US President Donald Trump has strongly defended ties with Saudi Arabia despite international condemnation of journalist Jamal Khashoggi’s murder.
The kingdom is a “steadfast partner” that has agreed to invest “a record amount of money” in the US, Mr Trump said in a statement.
The president acknowledged Crown Prince Mohammed bin Salman “could very well” have known about Khashoggi’s murder.
“In any case, our relationship is with the Kingdom of Saudi Arabia,” he added.
Mr Khashoggi was murdered on 2 October on a visit to the Saudi consulate in Istanbul.
Saudi Arabia has blamed the killing on rogue agents but denied claims that the Crown Prince had knowledge of the operation.
However, the CIA reportedly believes Mohammed Bin Salman ordered the murder – an assessment that is at odds with President Trump’s.

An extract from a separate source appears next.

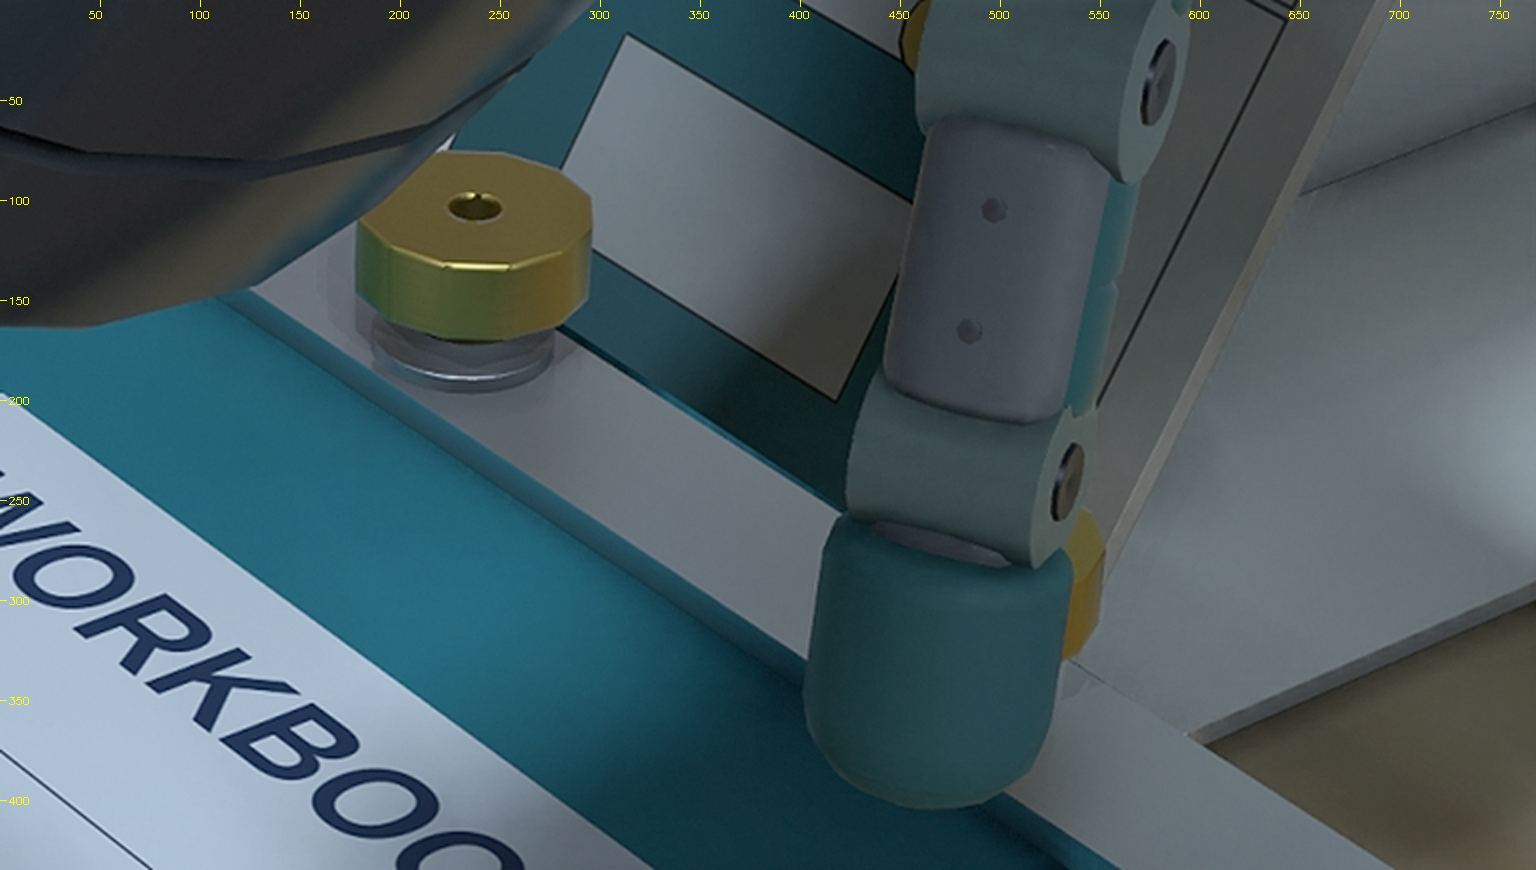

“[It] could very well be that the Crown Prince had knowledge of this tragic event – maybe he did and maybe he didn’t!”, Mr Trump’s statement said.

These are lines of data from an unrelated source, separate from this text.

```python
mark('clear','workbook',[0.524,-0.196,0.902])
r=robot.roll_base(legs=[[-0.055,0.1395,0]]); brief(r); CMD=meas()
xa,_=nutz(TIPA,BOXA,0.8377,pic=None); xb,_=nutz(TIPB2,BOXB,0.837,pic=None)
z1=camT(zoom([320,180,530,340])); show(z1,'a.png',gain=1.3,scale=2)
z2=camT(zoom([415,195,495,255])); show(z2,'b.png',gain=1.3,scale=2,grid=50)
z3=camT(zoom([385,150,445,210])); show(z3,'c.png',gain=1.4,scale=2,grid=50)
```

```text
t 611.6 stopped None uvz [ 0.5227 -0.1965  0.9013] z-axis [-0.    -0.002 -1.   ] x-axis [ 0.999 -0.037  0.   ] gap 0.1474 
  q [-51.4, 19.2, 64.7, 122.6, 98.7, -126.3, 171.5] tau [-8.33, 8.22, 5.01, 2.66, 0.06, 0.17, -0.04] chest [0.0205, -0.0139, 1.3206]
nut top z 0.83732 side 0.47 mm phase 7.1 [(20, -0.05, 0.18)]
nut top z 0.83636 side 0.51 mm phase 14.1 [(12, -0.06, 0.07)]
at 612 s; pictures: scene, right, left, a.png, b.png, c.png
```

In an interview on Sunday, the president told Fox News that he had refused to listen to a recording of Khashoggi’s murder provided by Turkey, calling it “a suffering tape”.

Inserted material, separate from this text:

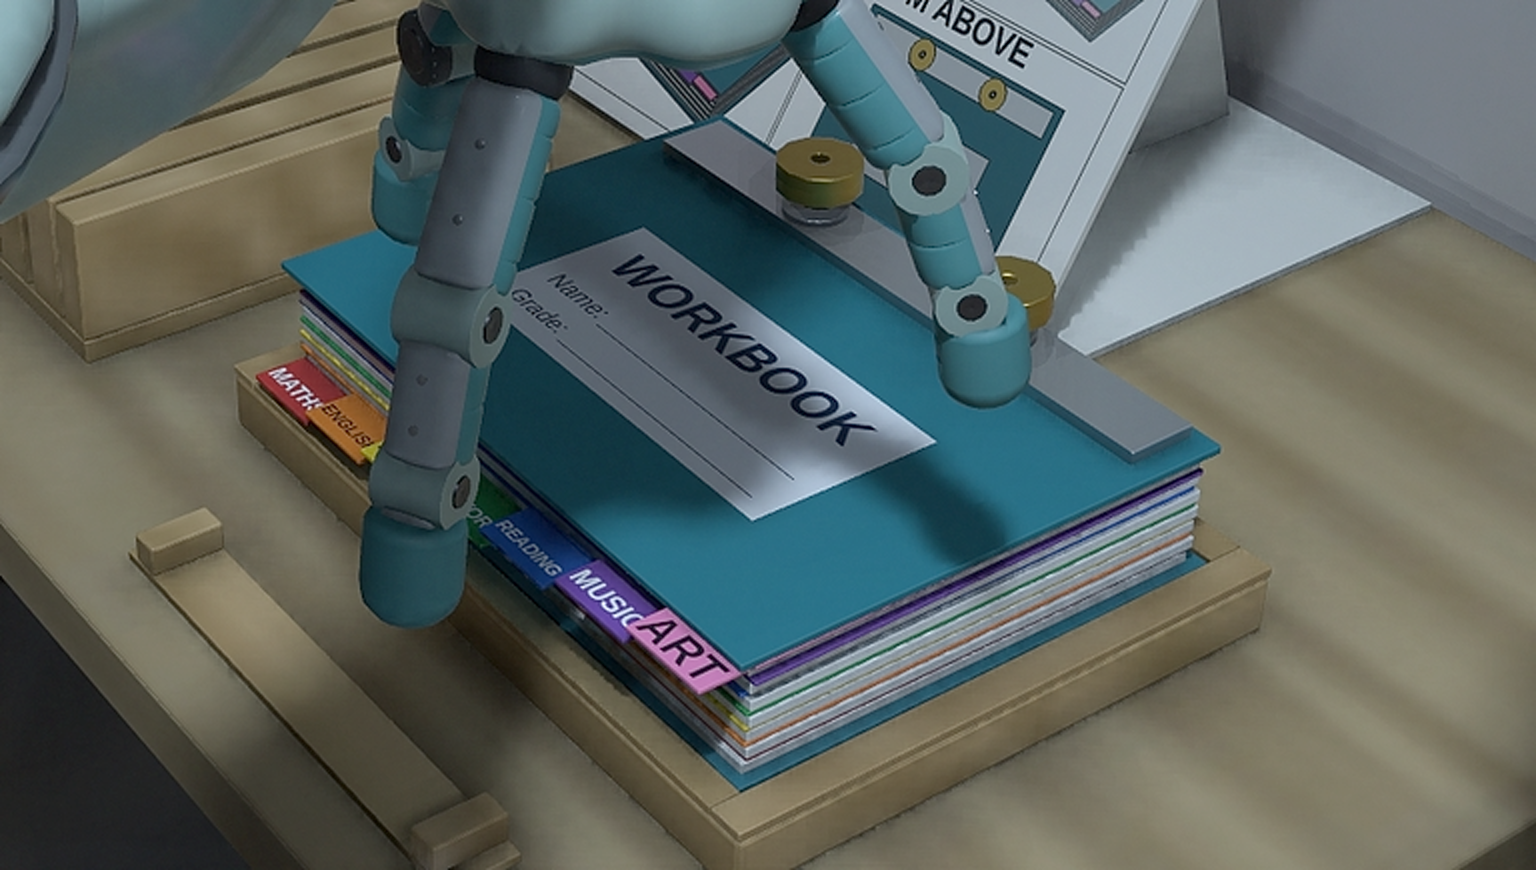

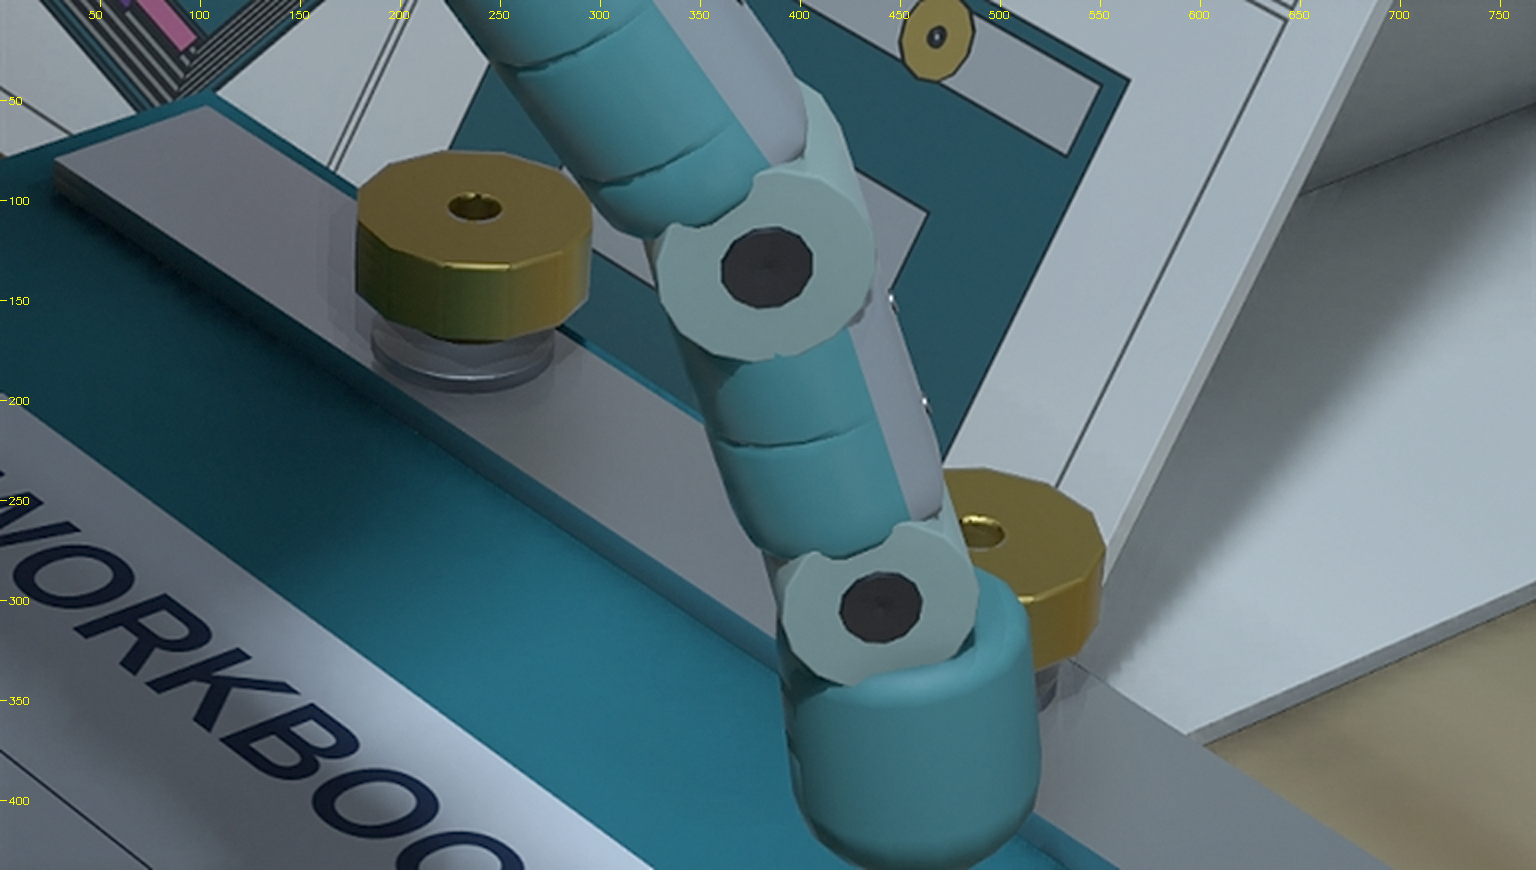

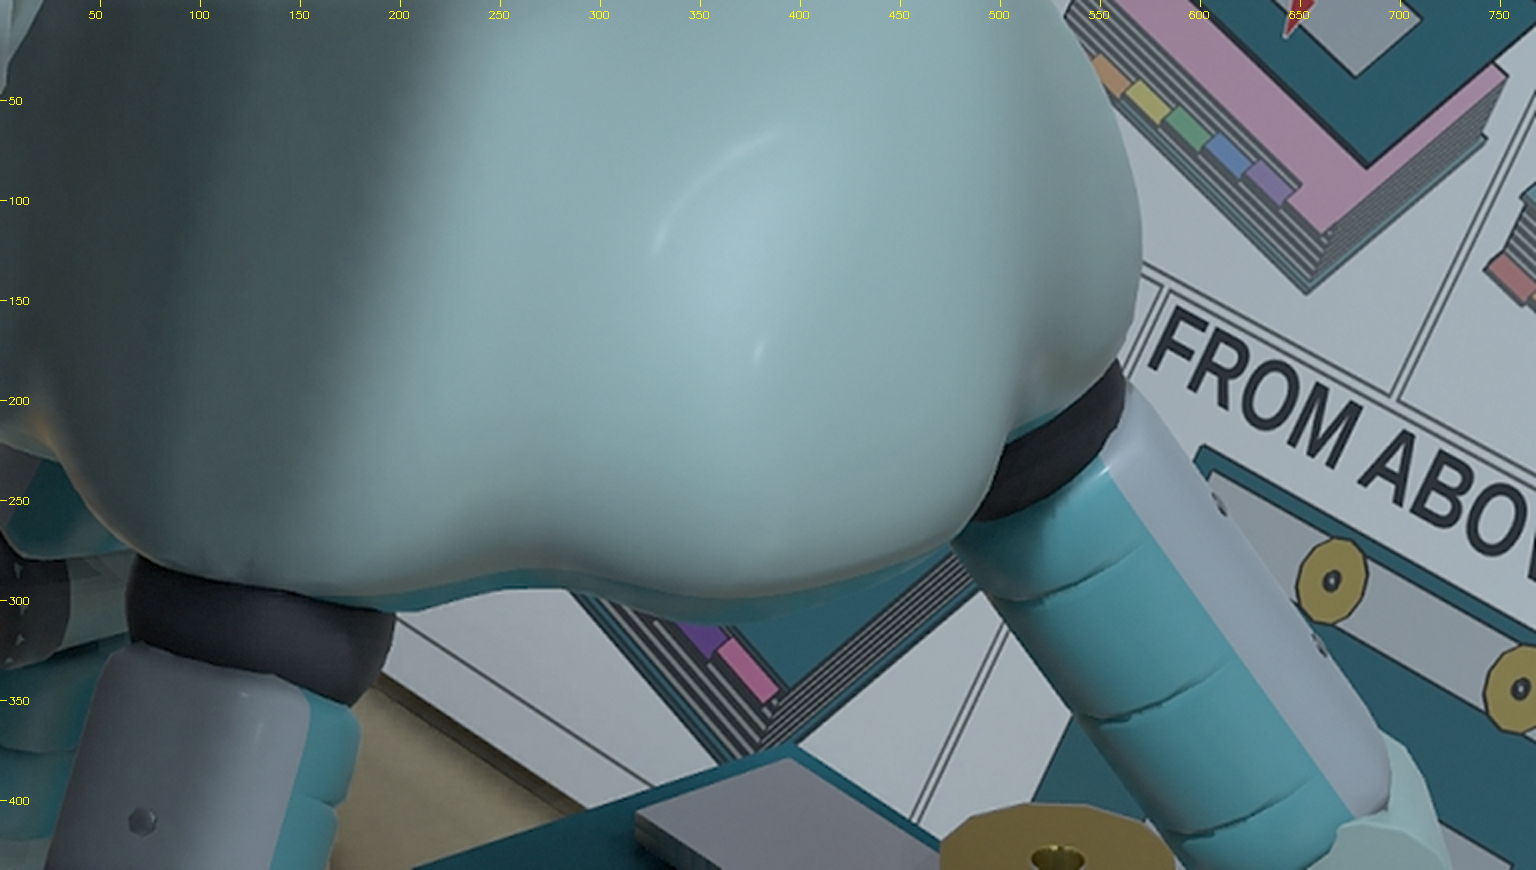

What does the statement say?
“The world is a very dangerous place!”, Mr Trump states, before holding up Saudi Arabia as an ally of the US against Iran.
The kingdom spent “billions of dollars in leading the fight against Radical Islamic Terrorism” whereas Iran has “killed many Americans and other innocent people throughout the Middle East”, it says.
The statement also stresses Saudi investment pledges and arms purchases. “If we foolishly cancel these contracts, Russia and China would be the enormous beneficiaries,” it adds.
While admitting the murder of Jamal Khashoggi was “terrible”, Mr Trump wrote that “we may never know all of the facts” about his death.
“The United States intends to remain a steadfast partner of Saudi Arabia to ensure the interests of our country, Israel and all other partners in the region.”
The essence of America First
By Anthony Zurcher, BBC senior North America reporter
Donald Trump is a different kind of president, and nowhere is that more clear than in his foreign policy, exclamation points and all. His release on the death of Jamal Khashoggi is remarkable for many reasons, and not just its blunt language.
The president quickly tries to change the subject to Iran. He dismisses reports that Mohammed bin Salman ordered the murder with a maybe-he-did, maybe-he-didn’t shrug. He cites the economic impact of $450bn in investment and arms sales to the Saudis, although much of that are little more than paper promises.
Perhaps most jarring is his casual observation that the Saudis viewed Khashoggi – a permanent US resident – as an “enemy of the state” with ties to the Muslim Brotherhood.
Mr Trump has distilled his “America first” worldview down to its very essence. Morality and global leadership take a back seat to perceived US economic and military security.
Who are the Saudis blaming?
Last week the Saudi public prosecutor blamed the murder on an unnamed intelligence officer who was allegedly tasked with persuading Khashoggi to return to the Gulf kingdom.
A total of 11 people have been charged over the murder, and prosecutors are seeking the death penalty for five of them.
Their cases have been referred to a court while investigations into another 10 people suspected of involvement continue.
Where does the US stand on the murder?
Although the CIA is not said to have direct evidence linking Crown Prince Mohammed bin Salman to the murder, officials reportedly believe it could not have taken place without his approval.
But at the weekend, the state department said the US government was yet to reach a final conclusion on the killing, with “numerous unanswered questions” remaining.
The US – along with major powers such as France and Britain – has continued to sell arms to Saudi Arabia.
But on Monday the German government said it was blocking all arms deliveries to the kingdom, even those that had been previously approved.